Yeah. Don’t fucking do that. I would have rather they not contacted me at all. I don’t know if they were trying to be flippant or funny or whatever the hell, but it really sucked. Yeah, okay. I also don’t have cancer. I’m not homeless. I don’t have the heartbreak of psoriasis (yes, I’m dating myself with that reference). I’m not suffering from a whole lot of things. But FFS, don’t do the “be grateful because people are starving in [wherever]” routine with someone who is grieving; it’s invalidating and insensitive.
Things I’m neutral on:
- “I’m praying for you.” “You’re in my prayers.”
(sigh) Again, I do not believe in this. But I know you do. If you think enough of me to include me in this, I will choose to take it as a compliment. - “I can’t imagine the pain you’re feeling.” In the “Bereavement Etiquette” list, this is apparently a no-no. They say it’s cold, rote, and unempathetic. I dunno… I see it as saying that they are acknowledging I’m in terrible pain and they know it’s even worse than they can conceive of. That’s not lack of empathy, that’s simply the fact that they haven’t experienced this level of loss yet, but they still care.

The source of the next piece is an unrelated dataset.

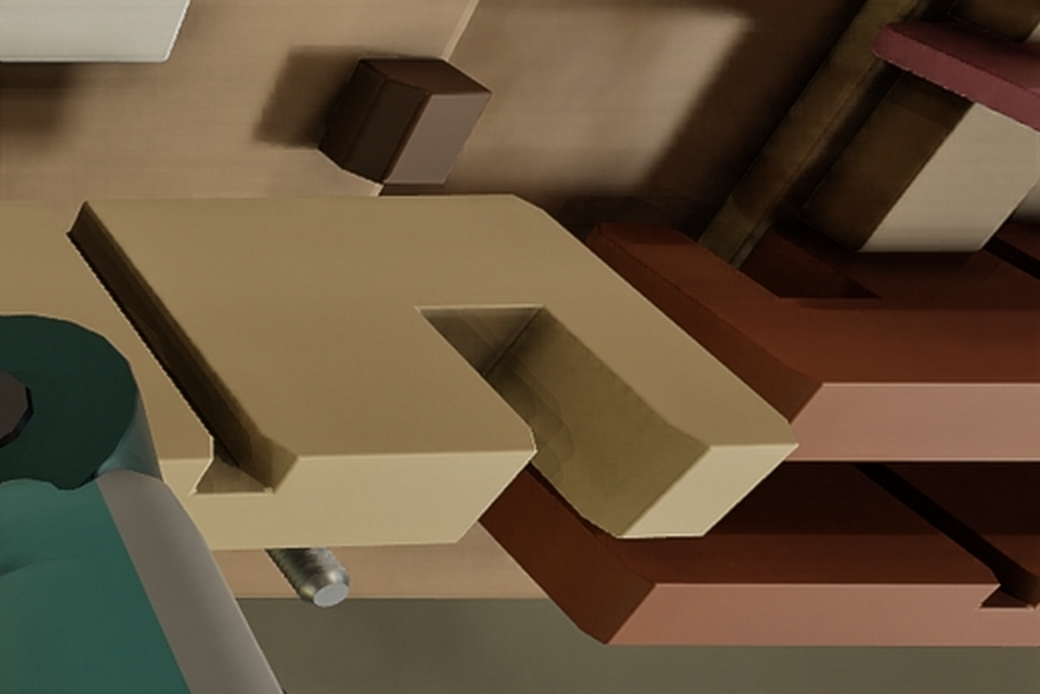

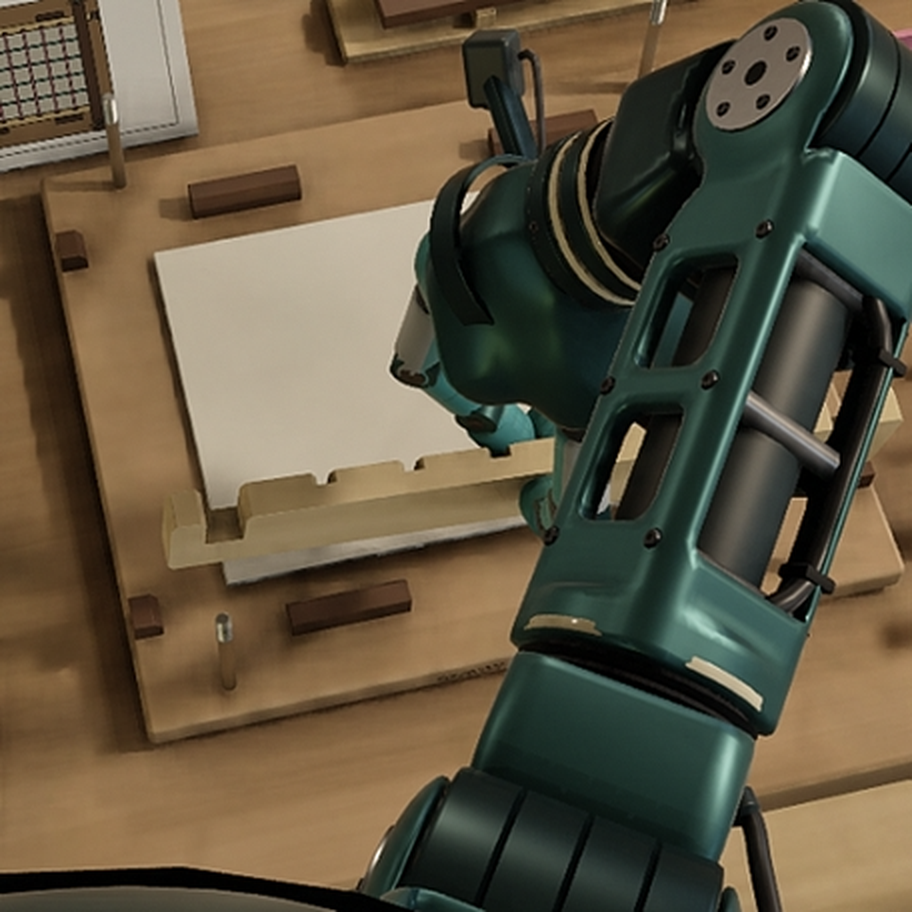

And finally… I would like to end this post on a good note. Along the lines of sharing funny John stories, my friend K (InfamousK is her scene name) reminded me of a party about ten years ago, where she was sitting with us, and she and I were giggling about some party creepers. John was listening intently and then blurted, “You women and your names for men! What do you call me when I’m not around?” K didn’t even take a beat; with a perfectly straight face, she looked at him and answered, “We call you ‘Erica’s bitch.’ “
I damn near fell off my chair laughing. As for John — you know, it took a lot to render him speechless, but that did it! 🙂 Love you, K. Thank you for that memory.